Phase 4: Full-length mocks (Weeks 7–8)
Run 2–3 full-length tests per week under strict timed conditions. After each test:
- Review every wrong answer before looking at the explanation
- Read the explanation even if you got the question right (the explanation often shows a faster method)
- Track which topic keeps appearing in your wrong answers
Physics, Chemistry, Biology — how to prioritise
For Classes 8–10, students often find Biology easiest (it rewards memorisation) and Physics hardest (it requires calculation under pressure). A common mistake is to over-invest in Biology for marks that are already secured, while ignoring Physics improvement that would yield more rank movement.

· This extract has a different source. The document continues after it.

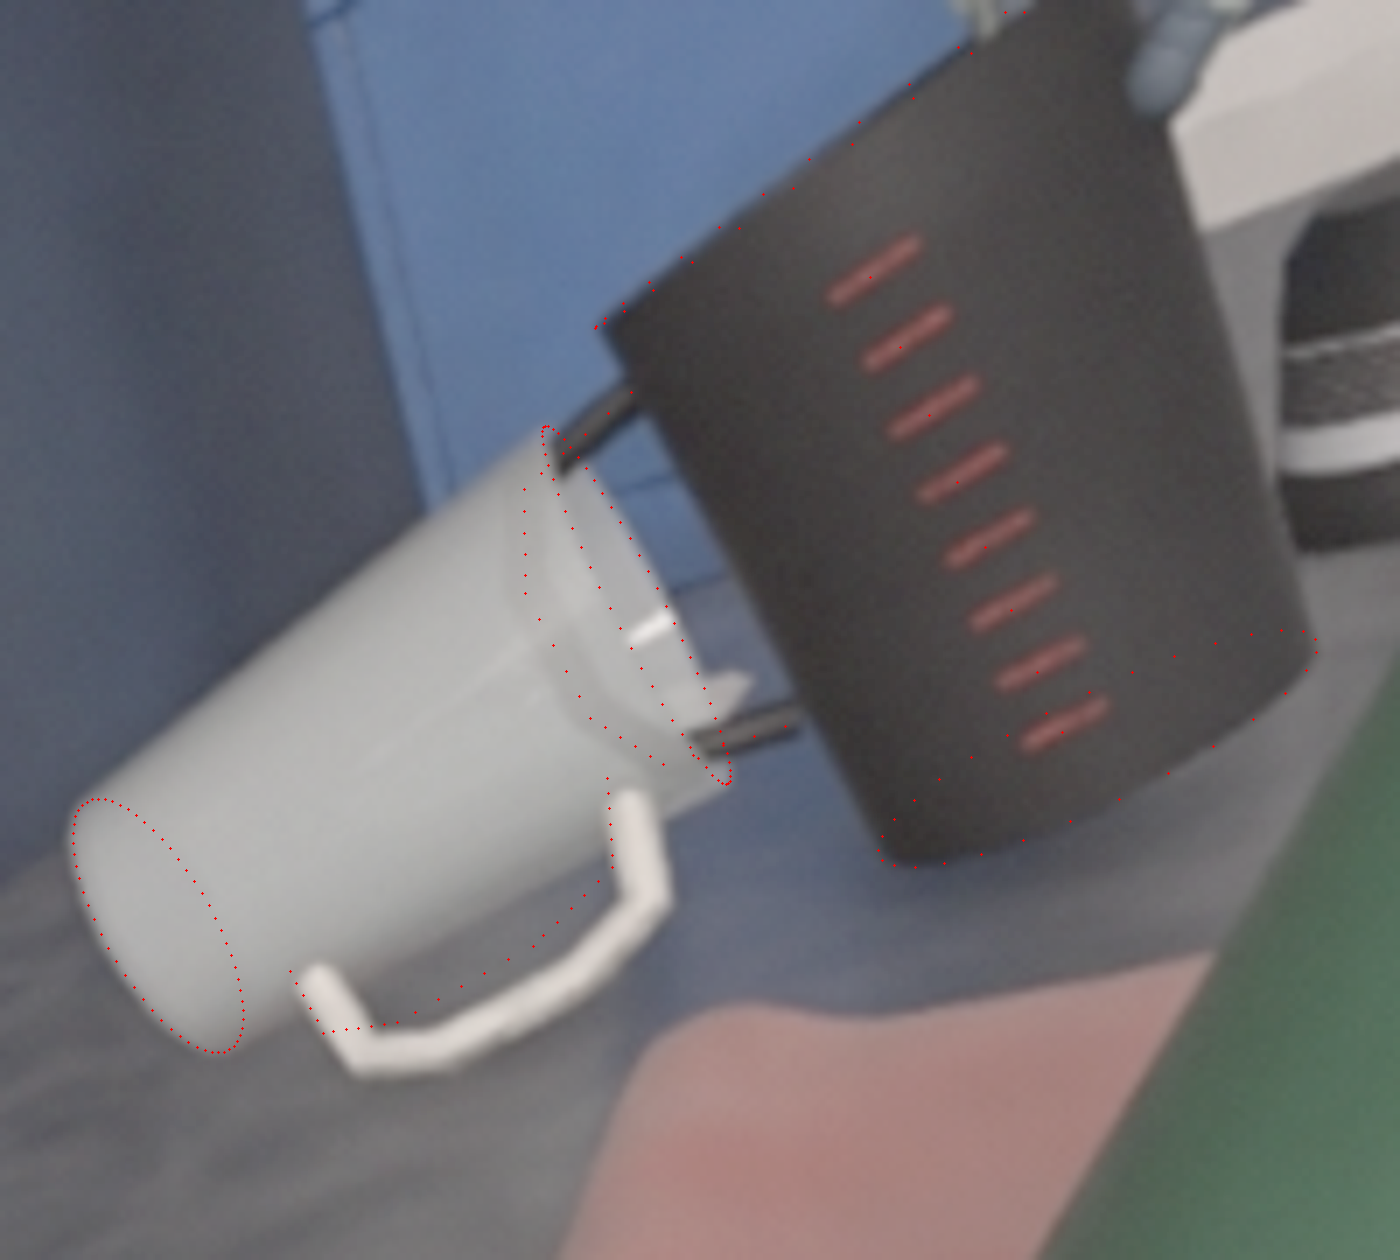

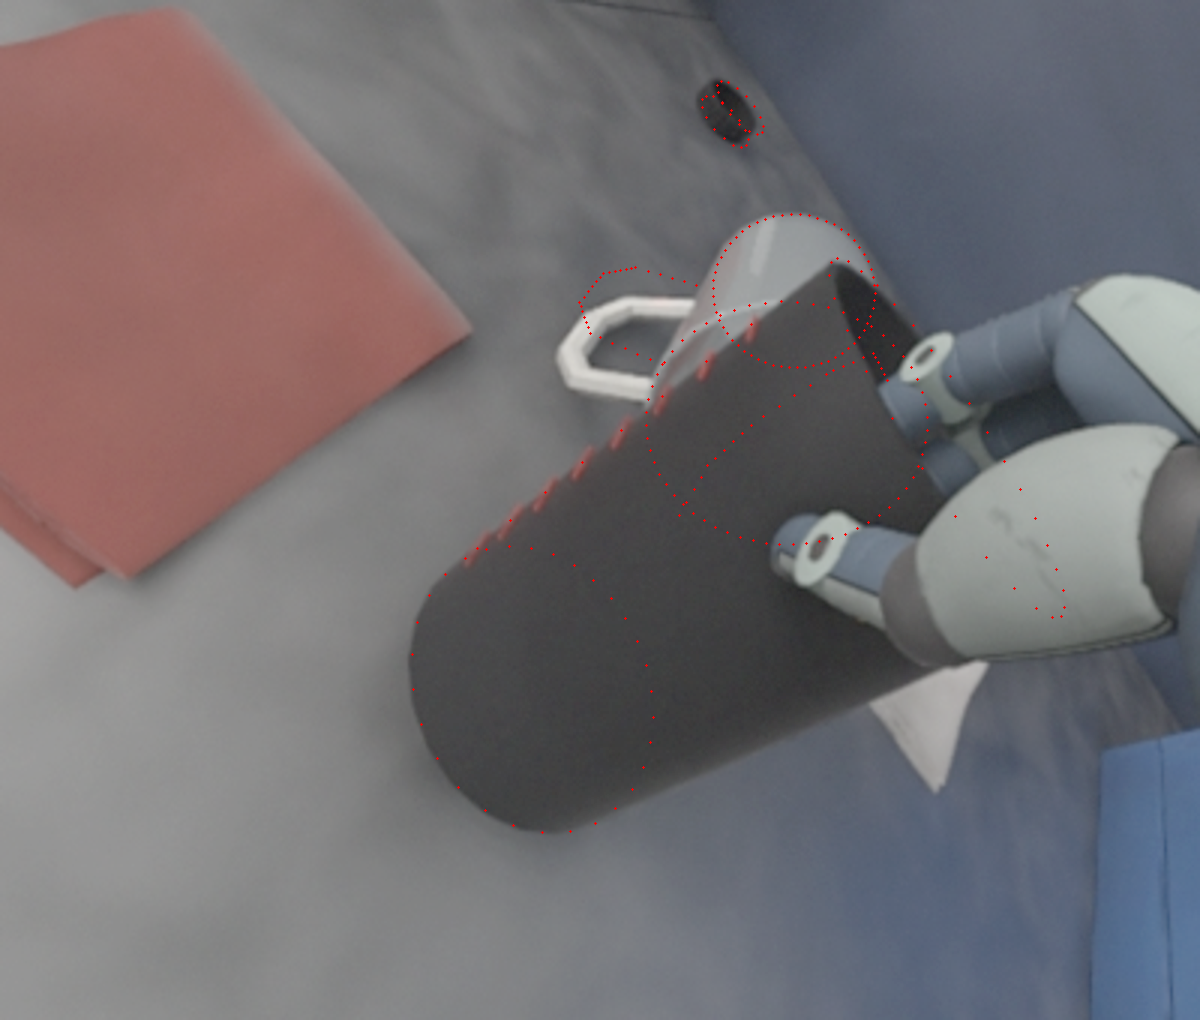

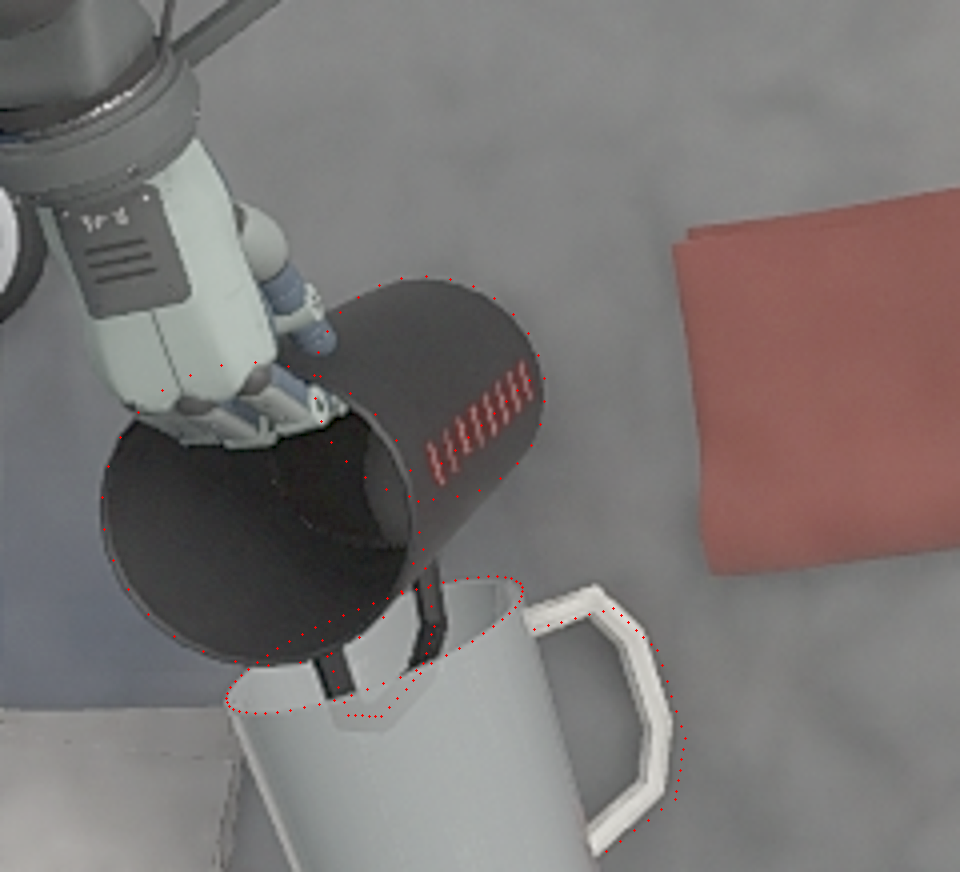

A rough guide: if your Physics score is below your school average, prioritise Physics. If it's above, the marginal return from further Physics study is low — shift time to Achievers Section practice.
One week before the exam
- Take one full-length mock 5 days before. Review it the next day.
- The 2 days before: light revision only. Re-read your connection log. Don't attempt new topics.
- The day before: rest. A tired brain misreads questions.